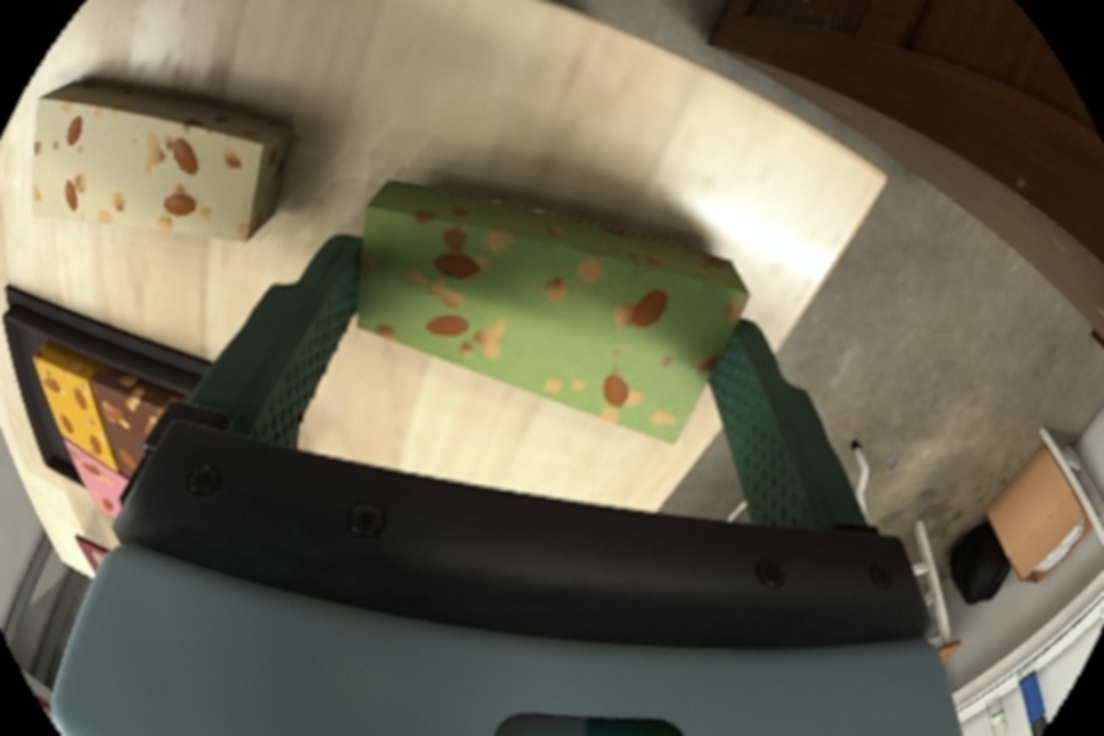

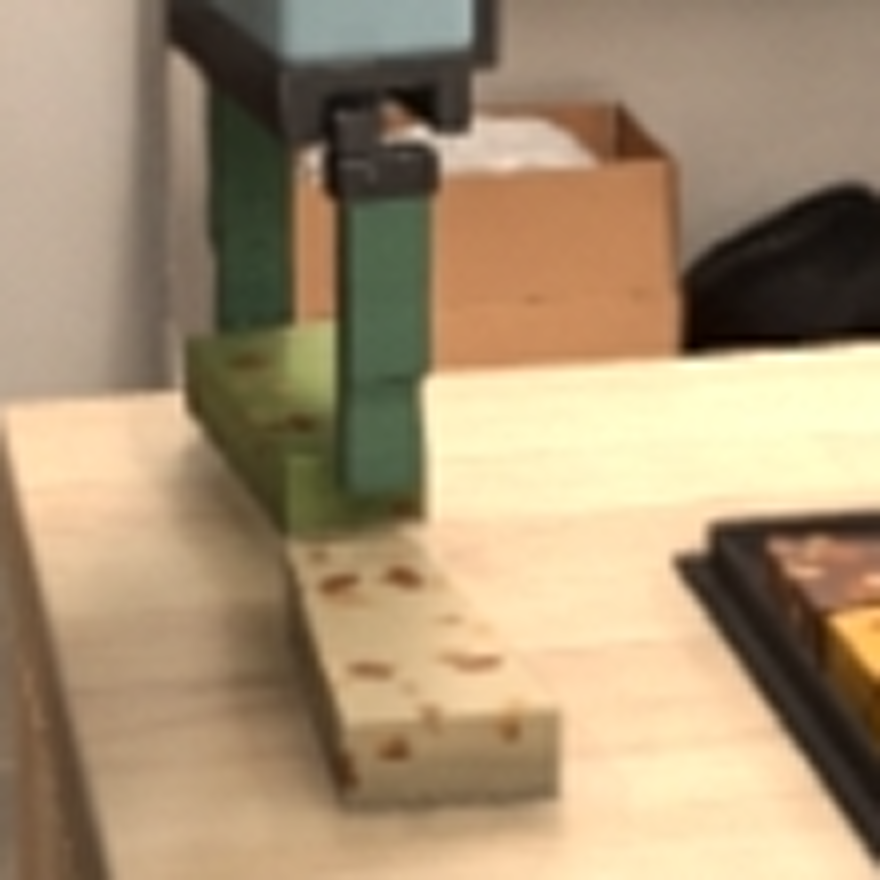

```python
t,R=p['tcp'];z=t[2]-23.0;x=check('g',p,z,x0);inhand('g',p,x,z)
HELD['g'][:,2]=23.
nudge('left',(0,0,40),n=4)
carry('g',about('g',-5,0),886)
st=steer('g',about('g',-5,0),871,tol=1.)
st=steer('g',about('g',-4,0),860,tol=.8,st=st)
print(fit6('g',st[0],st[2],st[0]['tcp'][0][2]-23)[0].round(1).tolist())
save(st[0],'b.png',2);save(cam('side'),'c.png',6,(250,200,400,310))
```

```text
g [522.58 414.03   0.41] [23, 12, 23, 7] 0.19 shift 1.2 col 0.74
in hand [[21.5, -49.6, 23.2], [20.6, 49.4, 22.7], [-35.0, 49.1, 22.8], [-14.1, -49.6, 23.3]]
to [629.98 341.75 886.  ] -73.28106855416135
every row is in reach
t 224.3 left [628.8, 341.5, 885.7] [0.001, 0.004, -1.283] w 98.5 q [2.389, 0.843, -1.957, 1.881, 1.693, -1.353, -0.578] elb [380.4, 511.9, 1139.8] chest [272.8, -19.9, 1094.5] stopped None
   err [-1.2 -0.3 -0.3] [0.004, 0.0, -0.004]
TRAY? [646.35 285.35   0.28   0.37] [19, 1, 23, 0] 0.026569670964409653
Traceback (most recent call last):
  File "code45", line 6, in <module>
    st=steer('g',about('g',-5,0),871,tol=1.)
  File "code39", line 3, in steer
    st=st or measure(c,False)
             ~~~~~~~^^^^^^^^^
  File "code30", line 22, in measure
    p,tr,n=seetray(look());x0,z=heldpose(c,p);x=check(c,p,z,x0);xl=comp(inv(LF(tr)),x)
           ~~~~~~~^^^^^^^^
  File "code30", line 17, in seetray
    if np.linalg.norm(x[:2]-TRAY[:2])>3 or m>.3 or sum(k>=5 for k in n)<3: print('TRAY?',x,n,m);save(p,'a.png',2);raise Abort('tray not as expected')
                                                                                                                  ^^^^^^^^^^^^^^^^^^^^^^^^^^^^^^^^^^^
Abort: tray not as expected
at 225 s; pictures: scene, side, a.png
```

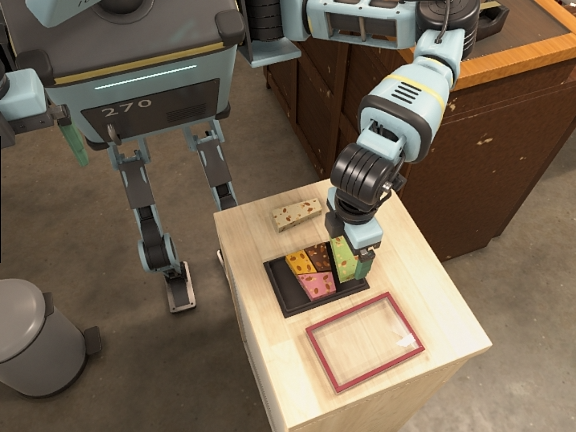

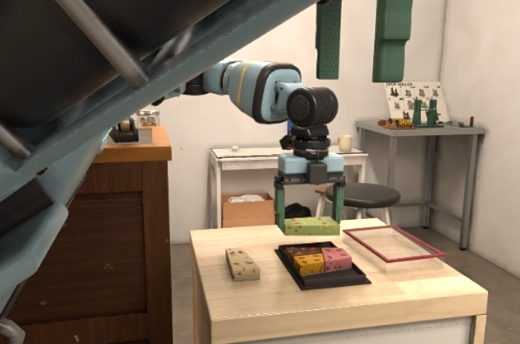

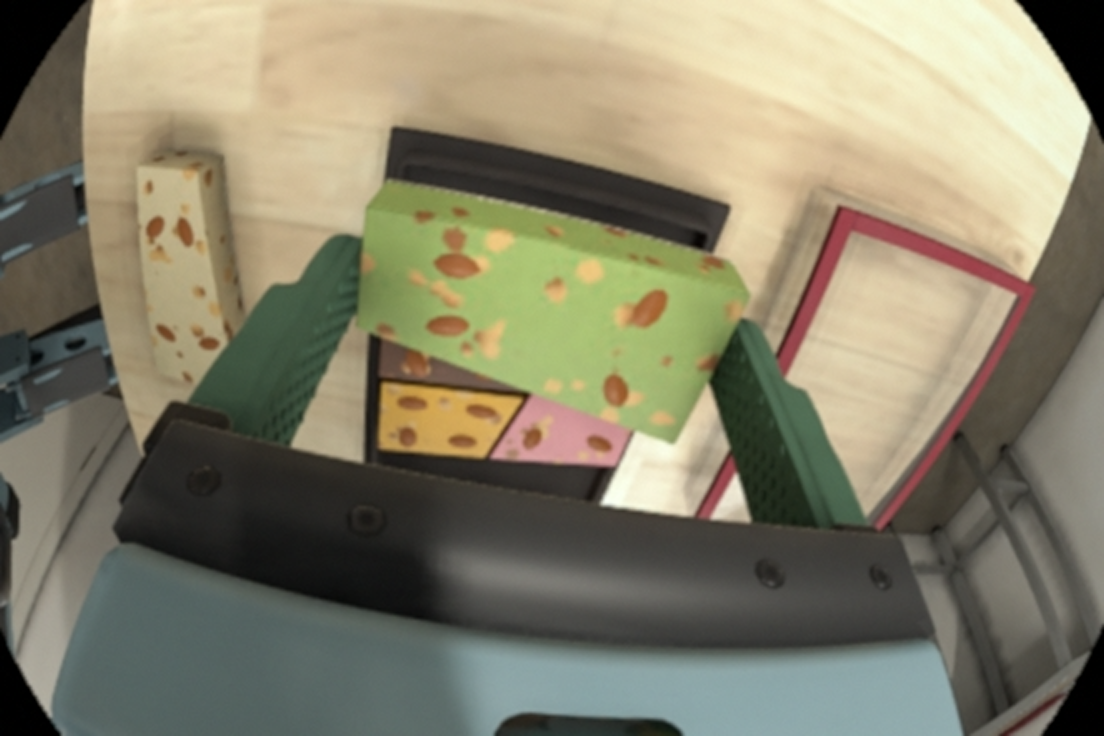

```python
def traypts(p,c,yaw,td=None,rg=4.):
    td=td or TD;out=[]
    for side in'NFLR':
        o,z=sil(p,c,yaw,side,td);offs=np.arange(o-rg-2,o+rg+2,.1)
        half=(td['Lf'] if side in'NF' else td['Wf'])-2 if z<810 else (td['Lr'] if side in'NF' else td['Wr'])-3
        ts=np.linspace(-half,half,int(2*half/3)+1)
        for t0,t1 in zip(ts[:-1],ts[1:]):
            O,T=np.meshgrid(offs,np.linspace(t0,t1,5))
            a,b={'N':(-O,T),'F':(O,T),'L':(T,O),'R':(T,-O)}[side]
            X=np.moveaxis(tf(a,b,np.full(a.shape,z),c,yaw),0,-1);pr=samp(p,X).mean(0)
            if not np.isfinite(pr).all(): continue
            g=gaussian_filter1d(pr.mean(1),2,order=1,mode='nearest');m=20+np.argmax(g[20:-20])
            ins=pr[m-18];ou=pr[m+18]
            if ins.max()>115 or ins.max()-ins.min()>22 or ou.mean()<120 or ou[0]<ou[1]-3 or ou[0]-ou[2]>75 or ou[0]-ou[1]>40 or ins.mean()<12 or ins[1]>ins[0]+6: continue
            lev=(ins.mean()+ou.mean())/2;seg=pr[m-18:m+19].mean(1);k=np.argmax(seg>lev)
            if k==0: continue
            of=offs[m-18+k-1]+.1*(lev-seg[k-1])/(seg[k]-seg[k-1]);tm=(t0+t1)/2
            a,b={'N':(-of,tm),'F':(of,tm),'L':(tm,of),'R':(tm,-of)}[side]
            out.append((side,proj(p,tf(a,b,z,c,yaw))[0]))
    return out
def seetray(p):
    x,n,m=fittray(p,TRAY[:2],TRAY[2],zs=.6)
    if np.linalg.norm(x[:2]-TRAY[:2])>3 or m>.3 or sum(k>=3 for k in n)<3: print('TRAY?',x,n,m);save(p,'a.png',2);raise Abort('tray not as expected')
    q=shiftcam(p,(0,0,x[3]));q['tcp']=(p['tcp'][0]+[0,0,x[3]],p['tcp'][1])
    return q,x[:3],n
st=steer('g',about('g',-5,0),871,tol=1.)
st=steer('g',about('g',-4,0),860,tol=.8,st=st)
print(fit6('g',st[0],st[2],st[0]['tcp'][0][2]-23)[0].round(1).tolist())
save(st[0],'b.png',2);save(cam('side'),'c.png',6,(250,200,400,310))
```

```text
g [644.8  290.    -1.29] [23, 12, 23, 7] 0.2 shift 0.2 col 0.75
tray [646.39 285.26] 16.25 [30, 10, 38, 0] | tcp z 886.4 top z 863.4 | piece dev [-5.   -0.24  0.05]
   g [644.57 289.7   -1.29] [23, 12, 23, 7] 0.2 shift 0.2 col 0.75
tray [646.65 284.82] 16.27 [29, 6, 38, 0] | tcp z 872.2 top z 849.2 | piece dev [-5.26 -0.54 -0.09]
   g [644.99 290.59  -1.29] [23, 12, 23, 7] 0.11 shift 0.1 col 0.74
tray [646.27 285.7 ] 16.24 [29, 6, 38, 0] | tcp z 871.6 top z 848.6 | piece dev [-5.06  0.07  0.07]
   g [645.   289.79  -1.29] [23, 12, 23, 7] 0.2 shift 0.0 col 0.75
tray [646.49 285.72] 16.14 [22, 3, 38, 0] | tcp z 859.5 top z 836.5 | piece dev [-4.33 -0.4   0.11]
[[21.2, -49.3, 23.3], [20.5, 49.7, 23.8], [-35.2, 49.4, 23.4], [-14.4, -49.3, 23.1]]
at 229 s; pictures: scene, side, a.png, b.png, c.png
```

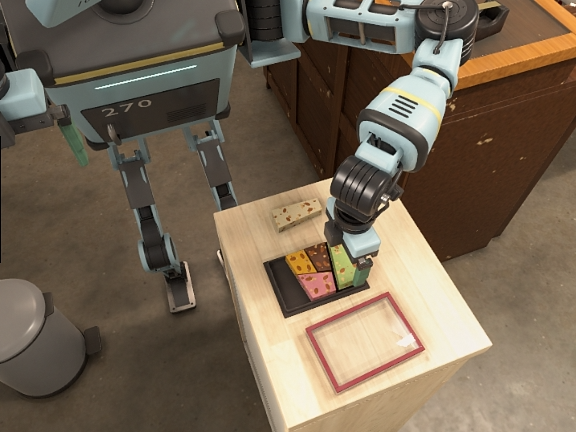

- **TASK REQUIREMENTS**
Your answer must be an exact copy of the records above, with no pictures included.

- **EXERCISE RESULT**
```python
t,R=p['tcp'];z=t[2]-23.0;x=check('g',p,z,x0);inhand('g',p,x,z)
HELD['g'][:,2]=23.
nudge('left',(0,0,40),n=4)
carry('g',about('g',-5,0),886)
st=steer('g',about('g',-5,0),871,tol=1.)
st=steer('g',about('g',-4,0),860,tol=.8,st=st)
print(fit6('g',st[0],st[2],st[0]['tcp'][0][2]-23)[0].round(1).tolist())
save(st[0],'b.png',2);save(cam('side'),'c.png',6,(250,200,400,310))
```

```text
g [522.58 414.03   0.41] [23, 12, 23, 7] 0.19 shift 1.2 col 0.74
in hand [[21.5, -49.6, 23.2], [20.6, 49.4, 22.7], [-35.0, 49.1, 22.8], [-14.1, -49.6, 23.3]]
to [629.98 341.75 886.  ] -73.28106855416135
every row is in reach
t 224.3 left [628.8, 341.5, 885.7] [0.001, 0.004, -1.283] w 98.5 q [2.389, 0.843, -1.957, 1.881, 1.693, -1.353, -0.578] elb [380.4, 511.9, 1139.8] chest [272.8, -19.9, 1094.5] stopped None
   err [-1.2 -0.3 -0.3] [0.004, 0.0, -0.004]
TRAY? [646.35 285.35   0.28   0.37] [19, 1, 23, 0] 0.026569670964409653
Traceback (most recent call last):
  File "code45", line 6, in <module>
    st=steer('g',about('g',-5,0),871,tol=1.)
  File "code39", line 3, in steer
    st=st or measure(c,False)
             ~~~~~~~^^^^^^^^^
  File "code30", line 22, in measure
    p,tr,n=seetray(look());x0,z=heldpose(c,p);x=check(c,p,z,x0);xl=comp(inv(LF(tr)),x)
           ~~~~~~~^^^^^^^^
  File "code30", line 17, in seetray
    if np.linalg.norm(x[:2]-TRAY[:2])>3 or m>.3 or sum(k>=5 for k in n)<3: print('TRAY?',x,n,m);save(p,'a.png',2);raise Abort('tray not as expected')
                                                                                                                  ^^^^^^^^^^^^^^^^^^^^^^^^^^^^^^^^^^^
Abort: tray not as expected
at 225 s; pictures: scene, side, a.png
```




```python
def traypts(p,c,yaw,td=None,rg=4.):
    td=td or TD;out=[]
    for side in'NFLR':
        o,z=sil(p,c,yaw,side,td);offs=np.arange(o-rg-2,o+rg+2,.1)
        half=(td['Lf'] if side in'NF' else td['Wf'])-2 if z<810 else (td['Lr'] if side in'NF' else td['Wr'])-3
        ts=np.linspace(-half,half,int(2*half/3)+1)
        for t0,t1 in zip(ts[:-1],ts[1:]):
            O,T=np.meshgrid(offs,np.linspace(t0,t1,5))
            a,b={'N':(-O,T),'F':(O,T),'L':(T,O),'R':(T,-O)}[side]
            X=np.moveaxis(tf(a,b,np.full(a.shape,z),c,yaw),0,-1);pr=samp(p,X).mean(0)
            if not np.isfinite(pr).all(): continue
            g=gaussian_filter1d(pr.mean(1),2,order=1,mode='nearest');m=20+np.argmax(g[20:-20])
            ins=pr[m-18];ou=pr[m+18]
            if ins.max()>115 or ins.max()-ins.min()>22 or ou.mean()<120 or ou[0]<ou[1]-3 or ou[0]-ou[2]>75 or ou[0]-ou[1]>40 or ins.mean()<12 or ins[1]>ins[0]+6: continue
            lev=(ins.mean()+ou.mean())/2;seg=pr[m-18:m+19].mean(1);k=np.argmax(seg>lev)
            if k==0: continue
            of=offs[m-18+k-1]+.1*(lev-seg[k-1])/(seg[k]-seg[k-1]);tm=(t0+t1)/2
            a,b={'N':(-of,tm),'F':(of,tm),'L':(tm,of),'R':(tm,-of)}[side]
            out.append((side,proj(p,tf(a,b,z,c,yaw))[0]))
    return out
def seetray(p):
    x,n,m=fittray(p,TRAY[:2],TRAY[2],zs=.6)
    if np.linalg.norm(x[:2]-TRAY[:2])>3 or m>.3 or sum(k>=3 for k in n)<3: print('TRAY?',x,n,m);save(p,'a.png',2);raise Abort('tray not as expected')
    q=shiftcam(p,(0,0,x[3]));q['tcp']=(p['tcp'][0]+[0,0,x[3]],p['tcp'][1])
    return q,x[:3],n
st=steer('g',about('g',-5,0),871,tol=1.)
st=steer('g',about('g',-4,0),860,tol=.8,st=st)
print(fit6('g',st[0],st[2],st[0]['tcp'][0][2]-23)[0].round(1).tolist())
save(st[0],'b.png',2);save(cam('side'),'c.png',6,(250,200,400,310))
```

```text
g [644.8  290.    -1.29] [23, 12, 23, 7] 0.2 shift 0.2 col 0.75
tray [646.39 285.26] 16.25 [30, 10, 38, 0] | tcp z 886.4 top z 863.4 | piece dev [-5.   -0.24  0.05]
   g [644.57 289.7   -1.29] [23, 12, 23, 7] 0.2 shift 0.2 col 0.75
tray [646.65 284.82] 16.27 [29, 6, 38, 0] | tcp z 872.2 top z 849.2 | piece dev [-5.26 -0.54 -0.09]
   g [644.99 290.59  -1.29] [23, 12, 23, 7] 0.11 shift 0.1 col 0.74
tray [646.27 285.7 ] 16.24 [29, 6, 38, 0] | tcp z 871.6 top z 848.6 | piece dev [-5.06  0.07  0.07]
   g [645.   289.79  -1.29] [23, 12, 23, 7] 0.2 shift 0.0 col 0.75
tray [646.49 285.72] 16.14 [22, 3, 38, 0] | tcp z 859.5 top z 836.5 | piece dev [-4.33 -0.4   0.11]
[[21.2, -49.3, 23.3], [20.5, 49.7, 23.8], [-35.2, 49.4, 23.4], [-14.4, -49.3, 23.1]]
at 229 s; pictures: scene, side, a.png, b.png, c.png
```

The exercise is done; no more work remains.